Ethan could hear the smile on her face.

“Unless they had not finished construction…”

“Shut up,” Abby said lightly as they continued down the now-curving passage.

The faint sound of dripping water came to them, sharp and echoed, but certainly distant. It was the sound of many drops of water falling into a body of itself, a musical tinkling that for whatever reason inspired an even greater hope. Water—one of the primary staples of life—was somewhere inside this hellish place. It was proof that God had not abandoned them entirely, that even the evil here could not stop the gentle persistent hand of nature.

They decided not to stop for a rest but to push on to the water. Abby longed to wash her face, wash the filth of the dirty passages, the collapsed floor, and the bones she had touched from her hands. Ethan hoped that the water had found its own way out, possibly running to the outside and the lake below. The tunnel they were in was descending in a slope, and it was very possible they had gone down the fifty feet and they were that much closer to being free.

They began to find old wooden supports along the passage, shoring up the ceiling where rubble had fallen and left gapping openings in the ceiling above. Thick lengths of timber were fixed together with the same large iron nails, their heads pounded and misshapen. It reminded Ethan of a Wild West tour he had taken as a child, one that included a manufactured gold mine.

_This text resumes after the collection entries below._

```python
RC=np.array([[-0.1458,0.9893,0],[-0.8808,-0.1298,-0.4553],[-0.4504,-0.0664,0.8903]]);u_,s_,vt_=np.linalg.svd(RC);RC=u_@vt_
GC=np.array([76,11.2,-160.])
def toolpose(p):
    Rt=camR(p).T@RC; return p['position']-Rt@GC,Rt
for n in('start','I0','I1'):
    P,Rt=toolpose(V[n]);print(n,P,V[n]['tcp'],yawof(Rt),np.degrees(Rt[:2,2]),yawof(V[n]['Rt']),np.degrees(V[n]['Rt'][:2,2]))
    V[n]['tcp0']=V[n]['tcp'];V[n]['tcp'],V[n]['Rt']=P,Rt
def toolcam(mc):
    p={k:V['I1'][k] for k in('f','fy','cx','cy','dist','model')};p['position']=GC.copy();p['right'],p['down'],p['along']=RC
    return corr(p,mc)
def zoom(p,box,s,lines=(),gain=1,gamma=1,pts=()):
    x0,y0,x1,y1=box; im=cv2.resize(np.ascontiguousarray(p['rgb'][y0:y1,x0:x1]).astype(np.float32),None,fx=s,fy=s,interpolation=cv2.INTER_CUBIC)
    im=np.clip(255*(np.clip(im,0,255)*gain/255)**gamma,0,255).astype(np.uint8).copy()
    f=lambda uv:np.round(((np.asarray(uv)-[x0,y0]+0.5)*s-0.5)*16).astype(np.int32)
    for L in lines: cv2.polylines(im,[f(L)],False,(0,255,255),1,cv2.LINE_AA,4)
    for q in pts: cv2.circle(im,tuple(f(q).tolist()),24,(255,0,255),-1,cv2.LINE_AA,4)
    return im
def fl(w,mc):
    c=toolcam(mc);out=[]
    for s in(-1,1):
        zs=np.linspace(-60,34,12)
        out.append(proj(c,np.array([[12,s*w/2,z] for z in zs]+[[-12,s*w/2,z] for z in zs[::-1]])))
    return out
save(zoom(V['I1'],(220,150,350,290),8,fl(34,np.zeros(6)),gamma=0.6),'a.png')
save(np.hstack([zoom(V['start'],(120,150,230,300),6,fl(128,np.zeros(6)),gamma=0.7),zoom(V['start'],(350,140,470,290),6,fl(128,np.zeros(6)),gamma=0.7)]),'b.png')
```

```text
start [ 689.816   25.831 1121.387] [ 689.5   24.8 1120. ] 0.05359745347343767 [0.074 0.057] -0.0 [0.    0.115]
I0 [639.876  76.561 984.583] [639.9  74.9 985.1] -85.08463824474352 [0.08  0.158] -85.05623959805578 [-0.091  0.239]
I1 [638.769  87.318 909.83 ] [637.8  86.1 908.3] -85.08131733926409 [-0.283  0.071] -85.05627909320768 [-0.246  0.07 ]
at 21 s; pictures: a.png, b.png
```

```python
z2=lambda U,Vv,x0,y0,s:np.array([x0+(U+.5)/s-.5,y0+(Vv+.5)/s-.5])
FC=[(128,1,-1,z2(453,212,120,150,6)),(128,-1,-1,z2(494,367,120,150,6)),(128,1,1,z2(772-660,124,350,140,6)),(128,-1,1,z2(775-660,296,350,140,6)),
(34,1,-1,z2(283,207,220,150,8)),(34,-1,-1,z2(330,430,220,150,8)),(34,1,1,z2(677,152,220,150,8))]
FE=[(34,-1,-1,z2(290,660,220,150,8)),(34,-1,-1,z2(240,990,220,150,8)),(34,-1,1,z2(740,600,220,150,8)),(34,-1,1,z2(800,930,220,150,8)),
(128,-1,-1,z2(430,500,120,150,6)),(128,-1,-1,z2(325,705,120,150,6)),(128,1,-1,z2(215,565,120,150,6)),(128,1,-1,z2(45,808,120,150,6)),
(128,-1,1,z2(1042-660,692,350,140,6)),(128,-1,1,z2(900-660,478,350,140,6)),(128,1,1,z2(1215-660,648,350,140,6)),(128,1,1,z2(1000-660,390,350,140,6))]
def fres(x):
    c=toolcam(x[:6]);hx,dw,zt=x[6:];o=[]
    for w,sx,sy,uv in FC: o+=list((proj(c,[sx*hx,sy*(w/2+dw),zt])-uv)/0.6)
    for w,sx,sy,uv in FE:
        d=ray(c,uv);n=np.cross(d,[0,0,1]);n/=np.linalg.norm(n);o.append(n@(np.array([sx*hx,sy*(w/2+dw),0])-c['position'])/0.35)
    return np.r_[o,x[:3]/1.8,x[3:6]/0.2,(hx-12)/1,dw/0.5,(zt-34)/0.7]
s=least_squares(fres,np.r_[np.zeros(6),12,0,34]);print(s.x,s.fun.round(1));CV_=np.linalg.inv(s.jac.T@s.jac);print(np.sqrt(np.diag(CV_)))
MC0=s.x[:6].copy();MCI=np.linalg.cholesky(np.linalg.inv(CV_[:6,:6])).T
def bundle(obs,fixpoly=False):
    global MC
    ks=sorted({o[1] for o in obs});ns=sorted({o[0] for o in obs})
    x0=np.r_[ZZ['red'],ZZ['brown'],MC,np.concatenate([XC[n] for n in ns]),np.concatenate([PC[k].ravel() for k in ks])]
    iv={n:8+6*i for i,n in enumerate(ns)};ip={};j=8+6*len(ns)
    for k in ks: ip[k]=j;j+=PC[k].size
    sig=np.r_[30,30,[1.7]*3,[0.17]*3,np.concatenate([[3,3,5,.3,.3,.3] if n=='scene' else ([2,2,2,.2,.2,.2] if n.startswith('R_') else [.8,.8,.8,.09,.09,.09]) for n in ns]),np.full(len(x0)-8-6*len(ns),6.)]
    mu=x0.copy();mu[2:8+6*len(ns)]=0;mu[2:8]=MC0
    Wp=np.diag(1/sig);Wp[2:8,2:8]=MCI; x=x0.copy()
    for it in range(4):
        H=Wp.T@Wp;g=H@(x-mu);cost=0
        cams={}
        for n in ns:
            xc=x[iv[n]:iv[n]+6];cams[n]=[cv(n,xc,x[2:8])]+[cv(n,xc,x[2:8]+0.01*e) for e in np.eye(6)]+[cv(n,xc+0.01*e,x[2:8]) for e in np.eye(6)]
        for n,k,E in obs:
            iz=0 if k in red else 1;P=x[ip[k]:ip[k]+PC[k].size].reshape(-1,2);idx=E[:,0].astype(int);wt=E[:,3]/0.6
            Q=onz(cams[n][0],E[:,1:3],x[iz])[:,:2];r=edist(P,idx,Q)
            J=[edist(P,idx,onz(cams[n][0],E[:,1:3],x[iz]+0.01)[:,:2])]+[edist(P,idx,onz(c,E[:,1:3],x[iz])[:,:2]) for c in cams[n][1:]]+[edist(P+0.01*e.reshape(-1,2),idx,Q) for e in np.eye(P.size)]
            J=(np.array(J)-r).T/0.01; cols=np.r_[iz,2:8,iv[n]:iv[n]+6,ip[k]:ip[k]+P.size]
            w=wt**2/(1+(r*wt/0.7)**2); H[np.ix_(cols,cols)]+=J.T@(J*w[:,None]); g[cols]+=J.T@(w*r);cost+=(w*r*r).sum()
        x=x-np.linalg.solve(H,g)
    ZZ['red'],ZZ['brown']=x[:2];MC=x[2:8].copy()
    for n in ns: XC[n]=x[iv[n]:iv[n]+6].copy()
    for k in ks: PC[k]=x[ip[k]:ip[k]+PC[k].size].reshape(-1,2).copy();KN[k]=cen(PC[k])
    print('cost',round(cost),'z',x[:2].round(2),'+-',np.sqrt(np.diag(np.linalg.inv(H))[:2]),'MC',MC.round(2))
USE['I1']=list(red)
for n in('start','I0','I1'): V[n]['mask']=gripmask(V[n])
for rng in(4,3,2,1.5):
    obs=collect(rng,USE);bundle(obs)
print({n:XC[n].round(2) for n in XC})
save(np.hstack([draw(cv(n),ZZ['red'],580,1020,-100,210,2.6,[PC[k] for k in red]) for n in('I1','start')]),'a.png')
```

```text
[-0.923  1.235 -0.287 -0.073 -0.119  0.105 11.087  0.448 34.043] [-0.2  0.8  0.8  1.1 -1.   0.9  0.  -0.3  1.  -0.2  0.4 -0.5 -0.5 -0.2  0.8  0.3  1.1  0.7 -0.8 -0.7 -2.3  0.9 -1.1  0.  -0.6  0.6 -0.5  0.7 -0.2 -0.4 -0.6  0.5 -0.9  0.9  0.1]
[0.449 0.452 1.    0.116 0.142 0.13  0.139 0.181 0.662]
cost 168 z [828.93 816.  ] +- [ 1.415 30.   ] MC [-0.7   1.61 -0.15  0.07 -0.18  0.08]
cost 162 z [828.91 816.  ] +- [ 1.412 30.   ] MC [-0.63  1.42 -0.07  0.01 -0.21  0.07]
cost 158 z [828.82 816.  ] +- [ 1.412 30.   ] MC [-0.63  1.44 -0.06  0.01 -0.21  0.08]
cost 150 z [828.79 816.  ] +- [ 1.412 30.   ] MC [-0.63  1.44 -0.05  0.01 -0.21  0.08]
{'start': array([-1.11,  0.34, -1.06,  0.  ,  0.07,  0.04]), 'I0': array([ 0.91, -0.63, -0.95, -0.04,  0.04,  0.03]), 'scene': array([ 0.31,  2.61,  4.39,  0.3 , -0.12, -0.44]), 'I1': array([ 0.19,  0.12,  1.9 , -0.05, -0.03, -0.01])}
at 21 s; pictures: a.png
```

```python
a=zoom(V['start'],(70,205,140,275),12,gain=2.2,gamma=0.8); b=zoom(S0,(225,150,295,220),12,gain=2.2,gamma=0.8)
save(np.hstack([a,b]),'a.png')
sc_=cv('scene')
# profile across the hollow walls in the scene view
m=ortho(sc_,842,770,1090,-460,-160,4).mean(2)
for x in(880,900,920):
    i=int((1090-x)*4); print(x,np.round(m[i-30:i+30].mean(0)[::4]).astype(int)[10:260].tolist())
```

Abby suddenly stumbled, her feet troubled by something on the floor of the passage. She caught herself by way of Ethan’s shoulder. She turned quickly to see what had tripped her, and her flashlight fell upon a ravaged corpse of some animal, some creature, about the size of a small dog, left heaped in the corner, useless. Its coat was torn and laid open from the thin white bones now poking through. Whatever it had been, it was unconsumed.